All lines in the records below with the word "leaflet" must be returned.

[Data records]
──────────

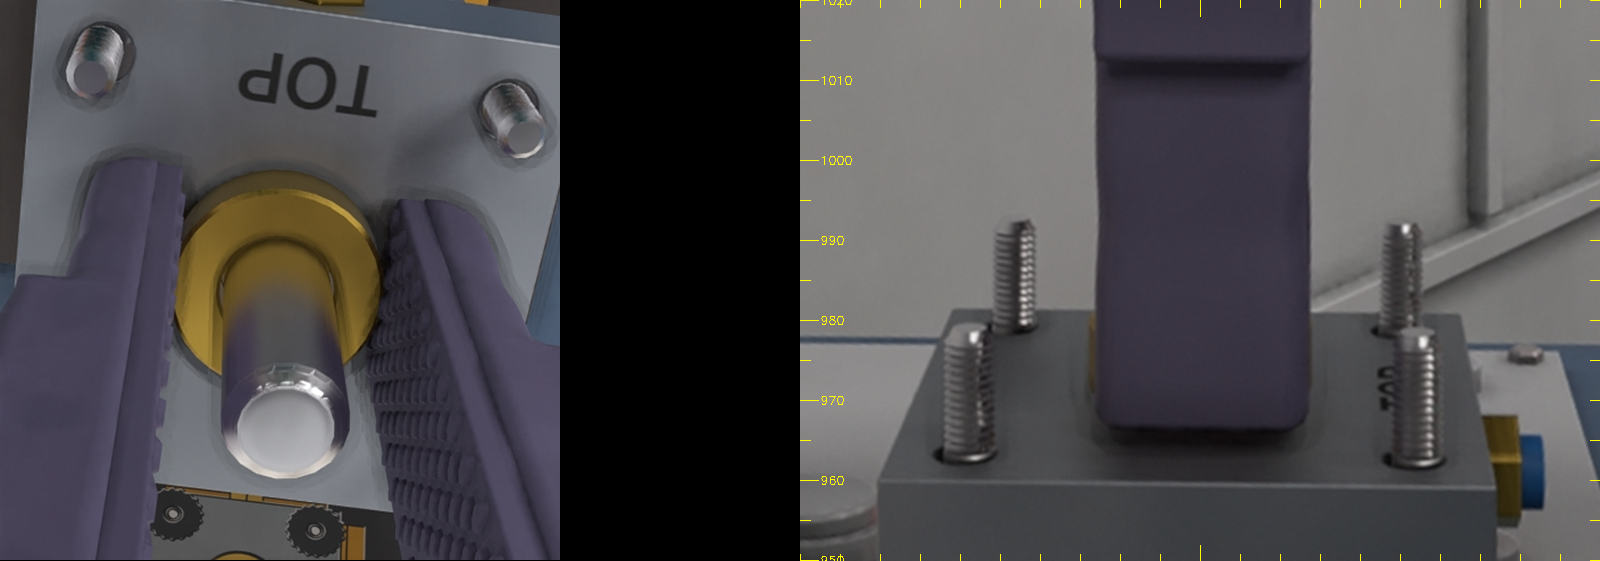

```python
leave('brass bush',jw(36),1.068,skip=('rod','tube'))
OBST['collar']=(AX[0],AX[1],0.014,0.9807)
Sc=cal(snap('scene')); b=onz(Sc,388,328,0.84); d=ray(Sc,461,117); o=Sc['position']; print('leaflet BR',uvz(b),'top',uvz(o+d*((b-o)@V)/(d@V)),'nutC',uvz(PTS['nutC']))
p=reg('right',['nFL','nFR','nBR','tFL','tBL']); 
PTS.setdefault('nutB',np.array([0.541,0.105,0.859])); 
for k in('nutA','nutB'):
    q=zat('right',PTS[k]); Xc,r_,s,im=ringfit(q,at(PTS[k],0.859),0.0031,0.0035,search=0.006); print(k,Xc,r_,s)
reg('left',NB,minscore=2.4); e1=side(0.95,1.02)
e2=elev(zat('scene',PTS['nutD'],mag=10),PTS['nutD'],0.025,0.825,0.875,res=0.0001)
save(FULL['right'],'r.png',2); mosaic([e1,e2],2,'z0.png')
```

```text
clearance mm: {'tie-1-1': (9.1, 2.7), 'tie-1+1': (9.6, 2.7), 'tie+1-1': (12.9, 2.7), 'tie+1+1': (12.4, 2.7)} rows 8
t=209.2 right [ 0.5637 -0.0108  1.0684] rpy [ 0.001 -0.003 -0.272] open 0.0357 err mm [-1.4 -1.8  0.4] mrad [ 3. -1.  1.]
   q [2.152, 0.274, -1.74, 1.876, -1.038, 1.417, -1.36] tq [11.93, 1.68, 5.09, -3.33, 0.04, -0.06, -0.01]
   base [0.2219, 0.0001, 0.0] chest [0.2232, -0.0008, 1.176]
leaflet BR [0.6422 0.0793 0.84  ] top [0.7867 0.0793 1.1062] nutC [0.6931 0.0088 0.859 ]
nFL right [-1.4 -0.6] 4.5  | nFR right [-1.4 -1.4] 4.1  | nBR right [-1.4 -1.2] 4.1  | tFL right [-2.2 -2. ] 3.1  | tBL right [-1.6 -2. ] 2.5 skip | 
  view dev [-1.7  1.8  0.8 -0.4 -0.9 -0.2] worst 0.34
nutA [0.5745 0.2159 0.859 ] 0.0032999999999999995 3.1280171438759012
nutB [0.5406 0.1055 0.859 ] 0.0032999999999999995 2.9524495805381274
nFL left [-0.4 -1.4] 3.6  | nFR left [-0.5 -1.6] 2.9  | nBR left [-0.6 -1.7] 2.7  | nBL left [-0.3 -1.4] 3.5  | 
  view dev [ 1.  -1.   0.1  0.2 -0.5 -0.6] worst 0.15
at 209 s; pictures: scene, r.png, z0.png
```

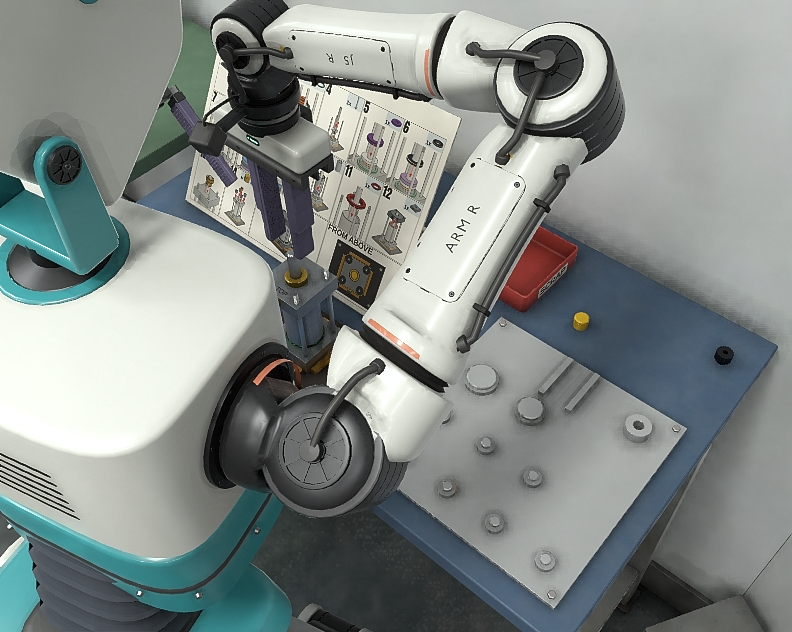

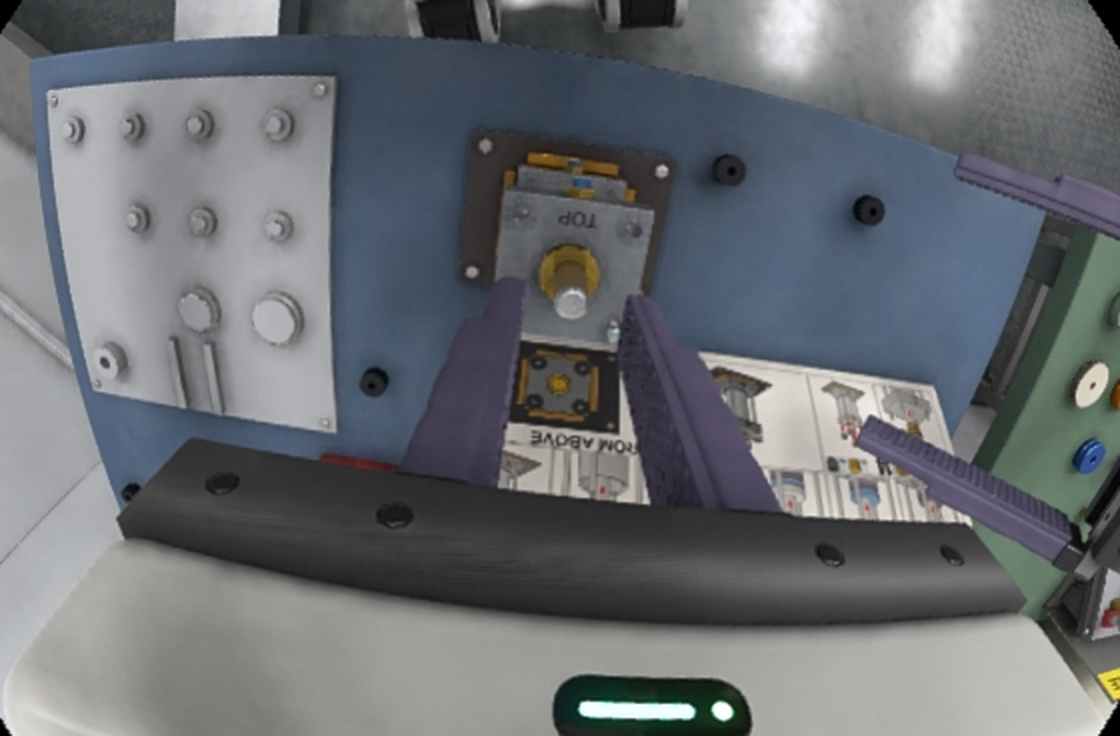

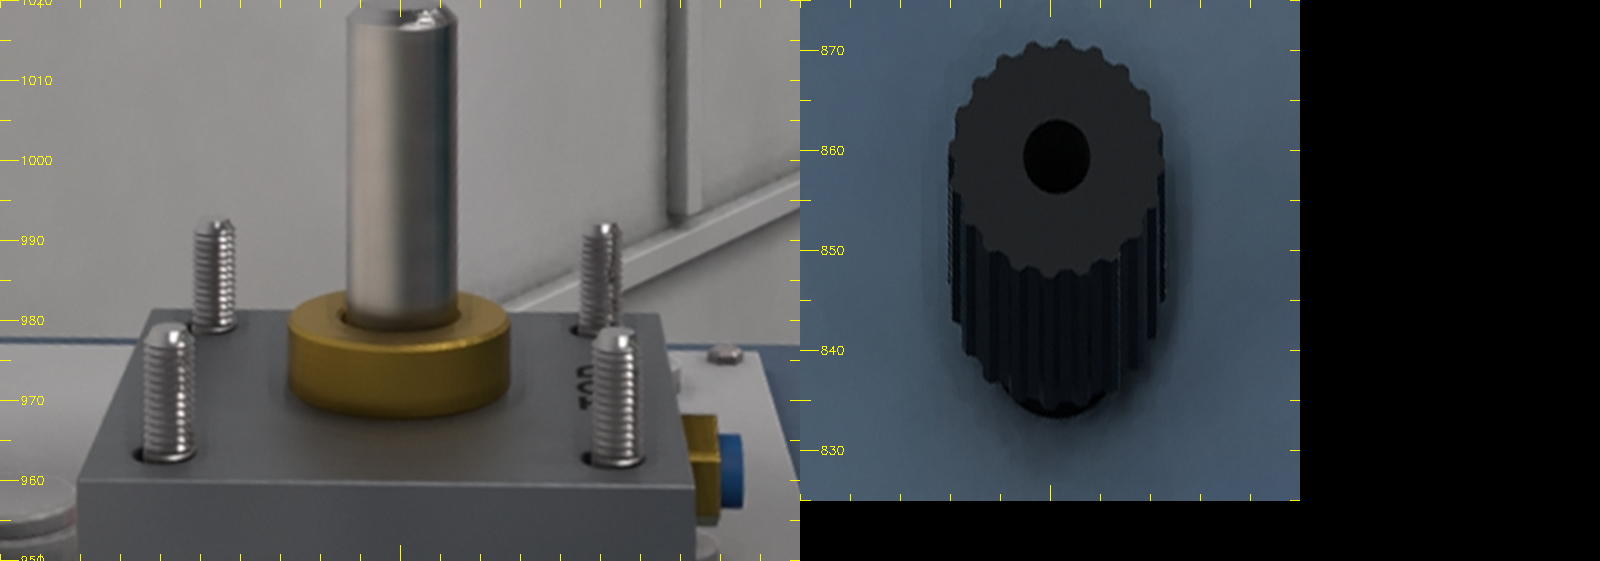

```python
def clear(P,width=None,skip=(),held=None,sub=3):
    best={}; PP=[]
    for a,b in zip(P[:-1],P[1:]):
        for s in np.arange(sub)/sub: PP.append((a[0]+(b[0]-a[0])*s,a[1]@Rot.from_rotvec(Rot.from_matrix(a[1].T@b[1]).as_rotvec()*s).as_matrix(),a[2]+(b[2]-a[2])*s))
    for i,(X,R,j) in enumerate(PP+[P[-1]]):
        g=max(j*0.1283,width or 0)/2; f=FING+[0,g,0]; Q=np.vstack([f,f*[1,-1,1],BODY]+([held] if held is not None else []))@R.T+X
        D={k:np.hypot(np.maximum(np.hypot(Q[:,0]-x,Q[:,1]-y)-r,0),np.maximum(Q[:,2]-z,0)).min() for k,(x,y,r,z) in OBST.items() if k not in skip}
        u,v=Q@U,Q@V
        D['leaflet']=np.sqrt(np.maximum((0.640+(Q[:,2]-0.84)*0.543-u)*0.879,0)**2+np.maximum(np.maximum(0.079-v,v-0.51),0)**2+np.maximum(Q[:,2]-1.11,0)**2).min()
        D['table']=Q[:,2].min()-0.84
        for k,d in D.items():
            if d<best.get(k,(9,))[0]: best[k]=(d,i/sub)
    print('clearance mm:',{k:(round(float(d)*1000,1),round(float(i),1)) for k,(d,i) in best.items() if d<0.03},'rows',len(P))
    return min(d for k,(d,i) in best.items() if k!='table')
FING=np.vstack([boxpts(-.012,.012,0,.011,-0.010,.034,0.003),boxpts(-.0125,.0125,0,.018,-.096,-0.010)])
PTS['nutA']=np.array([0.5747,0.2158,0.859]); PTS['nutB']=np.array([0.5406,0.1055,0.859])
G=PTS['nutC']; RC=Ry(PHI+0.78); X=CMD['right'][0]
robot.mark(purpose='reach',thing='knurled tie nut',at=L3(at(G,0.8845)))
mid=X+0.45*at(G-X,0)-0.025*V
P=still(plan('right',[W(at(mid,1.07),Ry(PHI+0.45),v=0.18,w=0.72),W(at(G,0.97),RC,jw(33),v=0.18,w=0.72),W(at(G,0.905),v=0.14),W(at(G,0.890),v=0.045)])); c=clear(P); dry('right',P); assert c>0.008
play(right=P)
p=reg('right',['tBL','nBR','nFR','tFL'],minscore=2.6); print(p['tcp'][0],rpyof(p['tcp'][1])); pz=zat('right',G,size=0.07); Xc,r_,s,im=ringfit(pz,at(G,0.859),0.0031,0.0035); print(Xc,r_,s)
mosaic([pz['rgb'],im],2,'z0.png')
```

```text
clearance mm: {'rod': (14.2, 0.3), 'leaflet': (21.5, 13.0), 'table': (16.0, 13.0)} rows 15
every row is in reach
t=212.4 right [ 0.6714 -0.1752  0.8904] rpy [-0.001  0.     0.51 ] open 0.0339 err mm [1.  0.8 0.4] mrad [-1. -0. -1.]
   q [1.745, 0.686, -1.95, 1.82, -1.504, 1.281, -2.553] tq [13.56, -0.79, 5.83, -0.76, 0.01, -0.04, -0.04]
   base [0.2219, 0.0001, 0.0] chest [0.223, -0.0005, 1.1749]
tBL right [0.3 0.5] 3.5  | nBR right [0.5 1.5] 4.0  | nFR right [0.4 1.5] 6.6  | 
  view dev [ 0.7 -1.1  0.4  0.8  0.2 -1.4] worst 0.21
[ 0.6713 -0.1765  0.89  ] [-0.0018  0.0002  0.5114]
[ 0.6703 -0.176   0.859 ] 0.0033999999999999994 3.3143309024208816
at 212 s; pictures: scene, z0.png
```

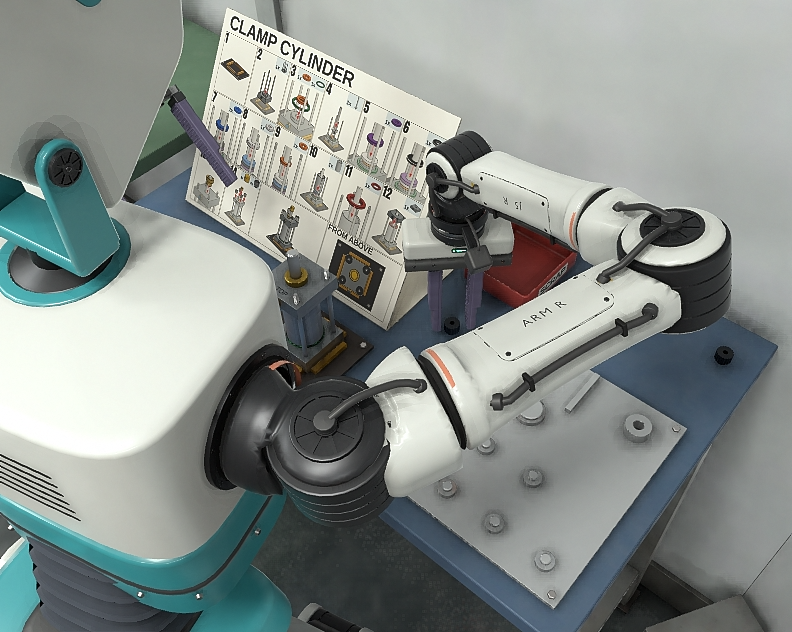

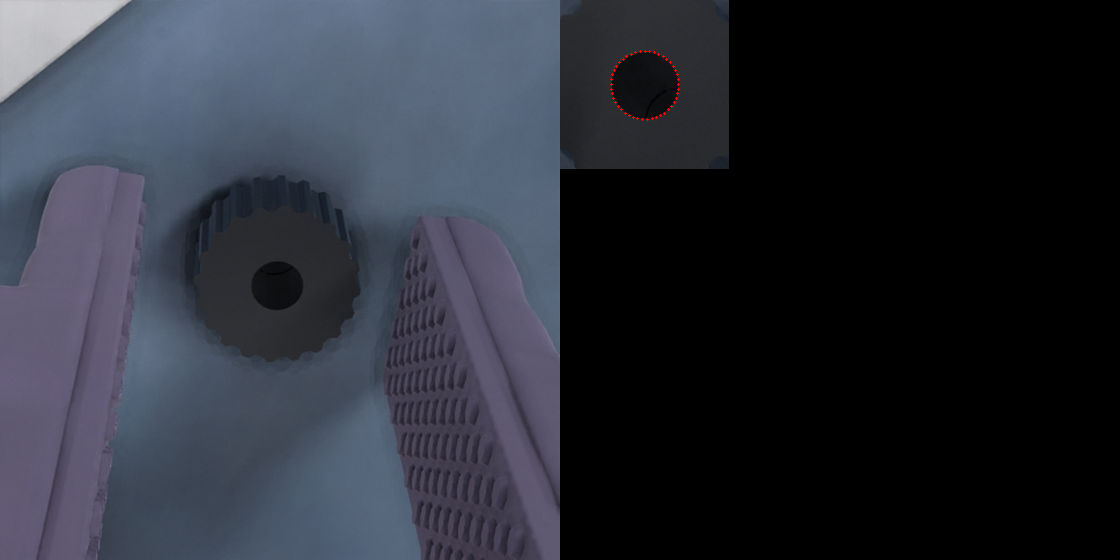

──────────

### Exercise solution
Sc=cal(snap('scene')); b=onz(Sc,388,328,0.84); d=ray(Sc,461,117); o=Sc['position']; print('leaflet BR',uvz(b),'top',uvz(o+d*((b-o)@V)/(d@V)),'nutC',uvz(PTS['nutC']))
leaflet BR [0.6422 0.0793 0.84  ] top [0.7867 0.0793 1.1062] nutC [0.6931 0.0088 0.859 ]
        D['leaflet']=np.sqrt(np.maximum((0.640+(Q[:,2]-0.84)*0.543-u)*0.879,0)**2+np.maximum(np.maximum(0.079-v,v-0.51),0)**2+np.maximum(Q[:,2]-1.11,0)**2).min()
clearance mm: {'rod': (14.2, 0.3), 'leaflet': (21.5, 13.0), 'table': (16.0, 13.0)} rows 15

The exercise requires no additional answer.